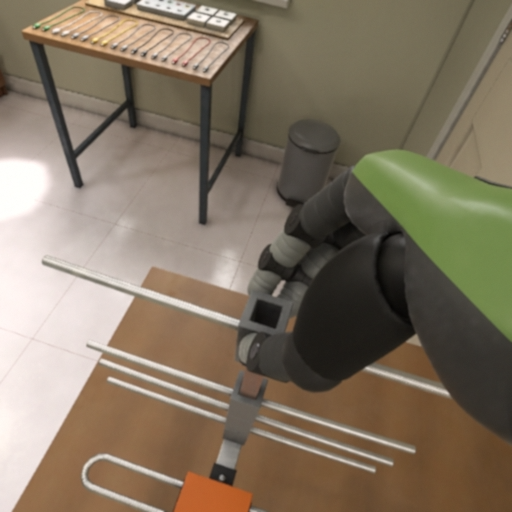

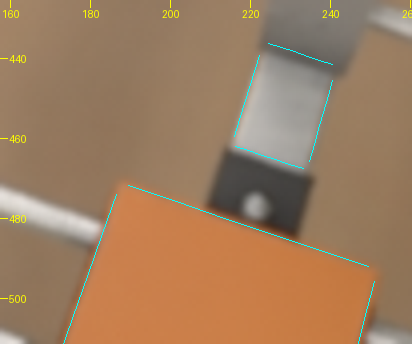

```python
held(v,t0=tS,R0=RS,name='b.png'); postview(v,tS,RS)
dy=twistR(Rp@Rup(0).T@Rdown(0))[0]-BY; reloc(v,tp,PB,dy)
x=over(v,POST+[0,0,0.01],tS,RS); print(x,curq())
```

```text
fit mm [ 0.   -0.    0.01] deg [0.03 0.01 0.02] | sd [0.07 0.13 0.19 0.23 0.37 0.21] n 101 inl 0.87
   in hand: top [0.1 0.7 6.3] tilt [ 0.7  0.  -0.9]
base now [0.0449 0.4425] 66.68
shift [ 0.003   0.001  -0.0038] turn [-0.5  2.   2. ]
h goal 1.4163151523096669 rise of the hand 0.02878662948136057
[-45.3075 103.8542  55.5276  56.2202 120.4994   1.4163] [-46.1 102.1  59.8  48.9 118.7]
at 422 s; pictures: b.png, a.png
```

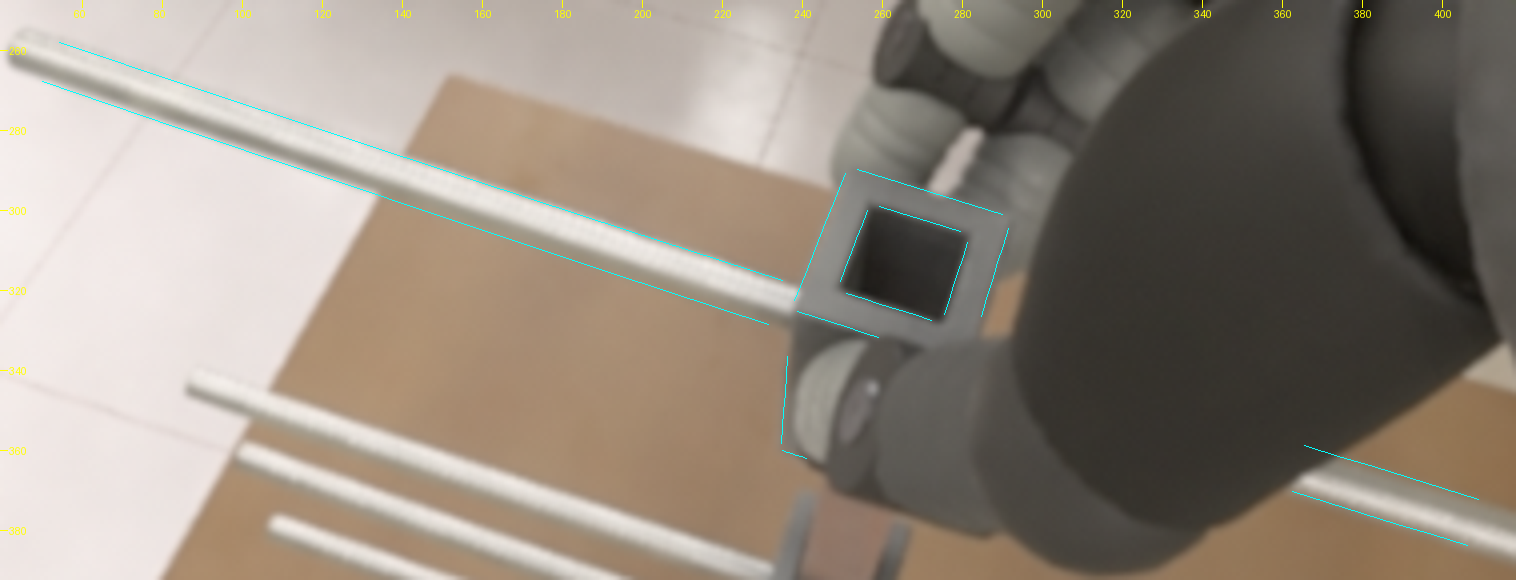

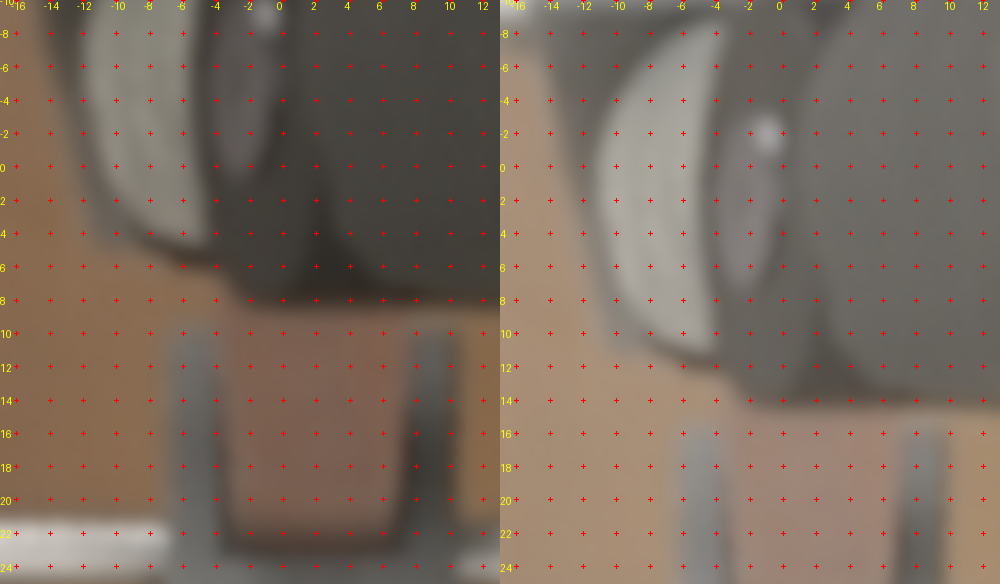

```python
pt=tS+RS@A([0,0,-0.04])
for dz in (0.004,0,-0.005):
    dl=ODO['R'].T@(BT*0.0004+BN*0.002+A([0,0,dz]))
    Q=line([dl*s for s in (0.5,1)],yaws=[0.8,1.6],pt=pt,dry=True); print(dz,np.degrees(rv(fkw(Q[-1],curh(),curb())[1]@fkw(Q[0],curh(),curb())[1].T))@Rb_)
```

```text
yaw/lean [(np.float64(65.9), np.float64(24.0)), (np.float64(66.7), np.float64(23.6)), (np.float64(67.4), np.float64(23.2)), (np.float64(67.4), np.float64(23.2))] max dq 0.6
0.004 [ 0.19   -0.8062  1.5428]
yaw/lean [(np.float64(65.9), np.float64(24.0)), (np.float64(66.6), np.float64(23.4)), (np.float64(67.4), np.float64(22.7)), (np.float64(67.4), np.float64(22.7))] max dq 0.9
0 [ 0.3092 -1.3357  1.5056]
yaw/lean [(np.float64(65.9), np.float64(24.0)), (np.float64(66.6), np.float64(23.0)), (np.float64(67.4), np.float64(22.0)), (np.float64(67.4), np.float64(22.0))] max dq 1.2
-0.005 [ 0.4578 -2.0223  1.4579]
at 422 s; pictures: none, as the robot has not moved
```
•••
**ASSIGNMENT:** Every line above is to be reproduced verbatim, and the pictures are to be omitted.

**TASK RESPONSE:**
```python
held(v,t0=tS,R0=RS,name='b.png'); postview(v,tS,RS)
dy=twistR(Rp@Rup(0).T@Rdown(0))[0]-BY; reloc(v,tp,PB,dy)
x=over(v,POST+[0,0,0.01],tS,RS); print(x,curq())
```

```text
fit mm [ 0.   -0.    0.01] deg [0.03 0.01 0.02] | sd [0.07 0.13 0.19 0.23 0.37 0.21] n 101 inl 0.87
   in hand: top [0.1 0.7 6.3] tilt [ 0.7  0.  -0.9]
base now [0.0449 0.4425] 66.68
shift [ 0.003   0.001  -0.0038] turn [-0.5  2.   2. ]
h goal 1.4163151523096669 rise of the hand 0.02878662948136057
[-45.3075 103.8542  55.5276  56.2202 120.4994   1.4163] [-46.1 102.1  59.8  48.9 118.7]
at 422 s; pictures: b.png, a.png
```



```python
pt=tS+RS@A([0,0,-0.04])
for dz in (0.004,0,-0.005):
    dl=ODO['R'].T@(BT*0.0004+BN*0.002+A([0,0,dz]))
    Q=line([dl*s for s in (0.5,1)],yaws=[0.8,1.6],pt=pt,dry=True); print(dz,np.degrees(rv(fkw(Q[-1],curh(),curb())[1]@fkw(Q[0],curh(),curb())[1].T))@Rb_)
```

```text
yaw/lean [(np.float64(65.9), np.float64(24.0)), (np.float64(66.7), np.float64(23.6)), (np.float64(67.4), np.float64(23.2)), (np.float64(67.4), np.float64(23.2))] max dq 0.6
0.004 [ 0.19   -0.8062  1.5428]
yaw/lean [(np.float64(65.9), np.float64(24.0)), (np.float64(66.6), np.float64(23.4)), (np.float64(67.4), np.float64(22.7)), (np.float64(67.4), np.float64(22.7))] max dq 0.9
0 [ 0.3092 -1.3357  1.5056]
yaw/lean [(np.float64(65.9), np.float64(24.0)), (np.float64(66.6), np.float64(23.0)), (np.float64(67.4), np.float64(22.0)), (np.float64(67.4), np.float64(22.0))] max dq 1.2
-0.005 [ 0.4578 -2.0223  1.4579]
at 422 s; pictures: none, as the robot has not moved
```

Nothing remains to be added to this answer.